I am getting tired of hearing about Aahoo. Every time Margie mentions her name, I say, “Bless you!” Next time she’ll probably swat me.

A marketing influencer uses various kinds of media to advertise products to a fan base. Martha Stewart may be the top marketing influencer of all time, marketing mainly her own brand. Most influencers must find sponsors to represent.

My old friend Biff liked the idea of being an influencer. In fact, Biff figures that he already IS an influencer within his own circle, and he thought he’d expand that circle, and get paid for it. He read that influencers are most successful when they endorse their own favorite brands. Why not endorse cool products like motorcycles and fast cars and tractors and riding lawn mowers? His problem is that, although he knows how to use Facebook, and also YouTube (kind of), there’s also Instagram, blogging and vlogging, whatever that is. And podcasts!

So never mind.

Biff was briefly inspired by a young Swede called KewDiePie who has made roughly $56 million at last count from sponsors including Coca Cola and Doritos.

The influencer that influences Margie’s daughter MacCrimmon is a young woman she went to school with who calls herself Isha and looks like a Barbie doll that came alive. Which Barbie? You ask, because there are so many Barbie looks. Isha has that recognizable basic Barbie figure and long yellow hair that looks like plastic. It falls in loose waves, just like the hair of all the stars on the Hallmark Channel, only Hallmark must set a length limit for their hair styles. Isha’s hairdo is almost Rapunzelar, and hangs in heavy tresses over her shoulders.

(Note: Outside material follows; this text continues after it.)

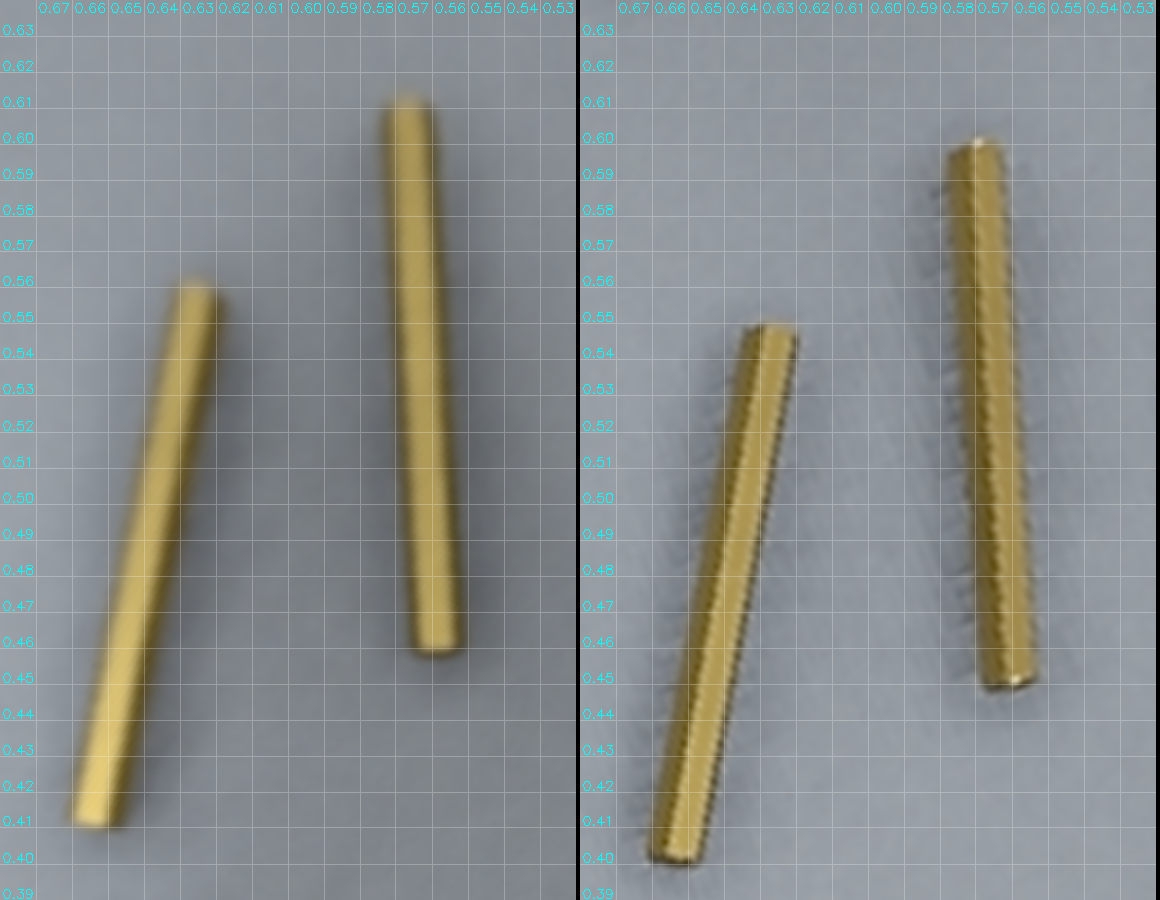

She has regular, doll-like facial features and wears extreme, exciting eye makeup. She seems so utterly artificial, while at the same time confident to the point of brazenness. She has a lot of followers.

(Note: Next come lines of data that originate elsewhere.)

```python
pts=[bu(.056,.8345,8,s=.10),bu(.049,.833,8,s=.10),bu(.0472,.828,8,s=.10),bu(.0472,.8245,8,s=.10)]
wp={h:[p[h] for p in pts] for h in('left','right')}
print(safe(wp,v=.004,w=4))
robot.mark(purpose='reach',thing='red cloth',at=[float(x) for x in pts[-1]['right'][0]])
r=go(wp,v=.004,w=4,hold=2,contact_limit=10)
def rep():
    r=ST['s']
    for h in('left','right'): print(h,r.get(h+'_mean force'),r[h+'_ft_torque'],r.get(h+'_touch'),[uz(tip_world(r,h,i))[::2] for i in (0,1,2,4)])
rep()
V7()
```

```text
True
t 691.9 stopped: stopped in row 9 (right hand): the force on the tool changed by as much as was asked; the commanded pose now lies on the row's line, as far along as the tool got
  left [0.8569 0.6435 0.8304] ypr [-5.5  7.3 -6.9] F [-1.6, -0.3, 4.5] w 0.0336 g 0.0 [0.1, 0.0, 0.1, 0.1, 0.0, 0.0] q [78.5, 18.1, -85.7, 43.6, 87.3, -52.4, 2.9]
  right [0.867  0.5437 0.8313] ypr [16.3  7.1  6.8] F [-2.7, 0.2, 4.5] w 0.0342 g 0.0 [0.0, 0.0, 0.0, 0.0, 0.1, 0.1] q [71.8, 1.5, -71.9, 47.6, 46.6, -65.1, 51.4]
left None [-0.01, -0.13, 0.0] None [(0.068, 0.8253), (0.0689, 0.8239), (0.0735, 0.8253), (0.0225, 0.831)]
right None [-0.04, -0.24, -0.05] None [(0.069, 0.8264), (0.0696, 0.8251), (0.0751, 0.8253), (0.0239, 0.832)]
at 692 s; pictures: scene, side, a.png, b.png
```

MacCrimmon follows her, but I don’t know that she buys anything. To get sponsors, as I understand it, a would-be influencer must show that he or she has plenty of followers, but to keep the sponsors, and ultimately attract more, an influencer must rack up sales.

By the way, that last sentence was really difficult to write. In the old days, in case of ambiguity or doubt one reverted to the masculine pronoun. One would have written “a would-be influencer must show that he has plenty of followers.” Yes, yes, sexist, patriarchal, all of that, but so simple! A writer knew what to do; there was no dithering around. Then, in the interests of gender equality, it went to “he or she,” the construction I just used above. Clumsy, but OK. Now it is considered correct to use the plural “them,” even when one is referring to a single person, which is clearly ungrammatical and which irritates me. Next thing you know journalists will be forced to call the president of China “Them Jinping” instead of “Xi.”

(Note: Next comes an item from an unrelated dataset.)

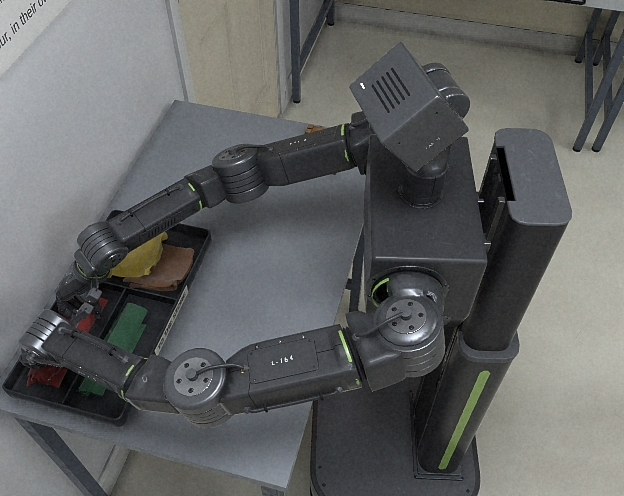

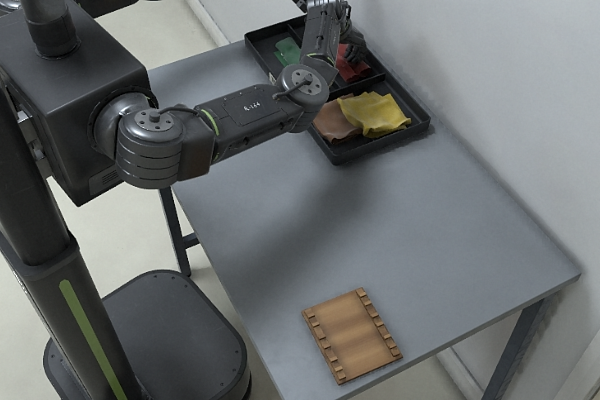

That last paragraph just gave me a great idea! Not every influencer has to be a young Swede or a Barbie look-alike. What about a curmudgeon influencer blog? There are plenty of curmudgeons out there with money to spend on curmudgeonly merchandise.

For example: those alarmed video cameras to show what goes on outside your front door at all hours of the day and night. I’ve seen everything from a porcupine to a pair of mountain lions to a couple of catalytic converter thieves in posts to Facebook from my friends. Or how about a dictionary, equipped with a powerful magnifying glass attached by means of a sturdy chain so that no one can make off with it, to be used to prove that other people are guilty of incorrect English usage?

Not all influencers rely on glamor or grammar. Some represent themselves as moms, travel guides or gourmets. What about farming? Or mountaineering? It’s something to think about.

Have a good week.

(Martha Allen lives in Keene Valley. She has been writing for the Lake Placid News for more than 20 years.)